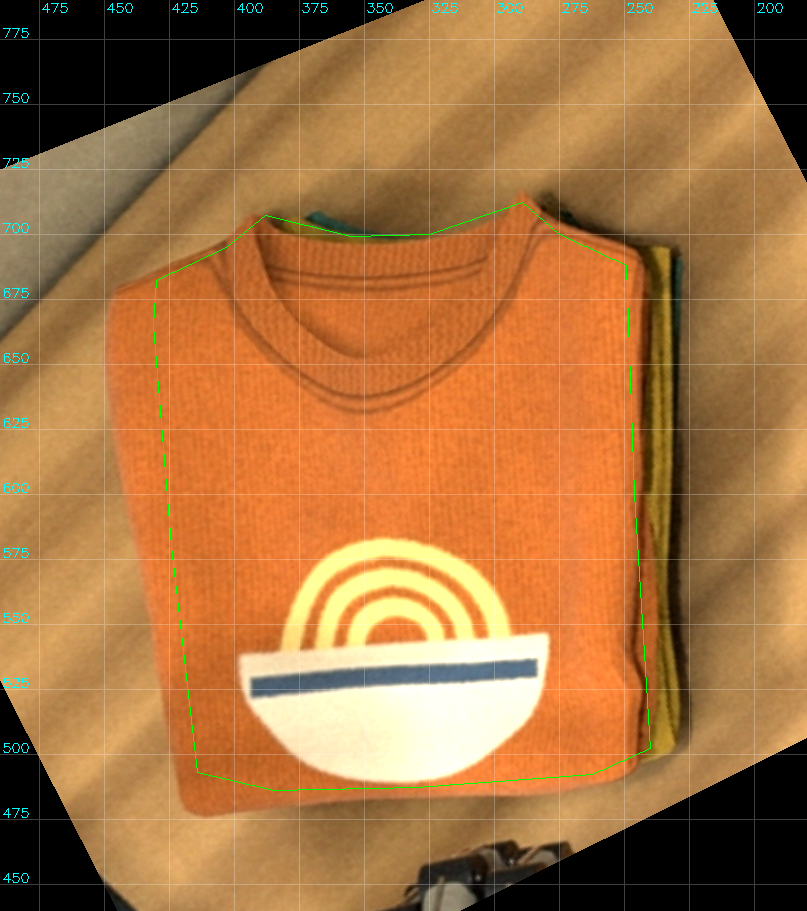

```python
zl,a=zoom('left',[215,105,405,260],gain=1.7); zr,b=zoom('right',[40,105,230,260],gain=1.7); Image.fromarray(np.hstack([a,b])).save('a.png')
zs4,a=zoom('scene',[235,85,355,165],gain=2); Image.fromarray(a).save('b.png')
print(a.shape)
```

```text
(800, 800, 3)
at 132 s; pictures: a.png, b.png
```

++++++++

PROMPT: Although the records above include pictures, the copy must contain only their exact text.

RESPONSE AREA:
```python
zl,a=zoom('left',[215,105,405,260],gain=1.7); zr,b=zoom('right',[40,105,230,260],gain=1.7); Image.fromarray(np.hstack([a,b])).save('a.png')
zs4,a=zoom('scene',[235,85,355,165],gain=2); Image.fromarray(a).save('b.png')
print(a.shape)
```

```text
(800, 800, 3)
at 132 s; pictures: a.png, b.png
```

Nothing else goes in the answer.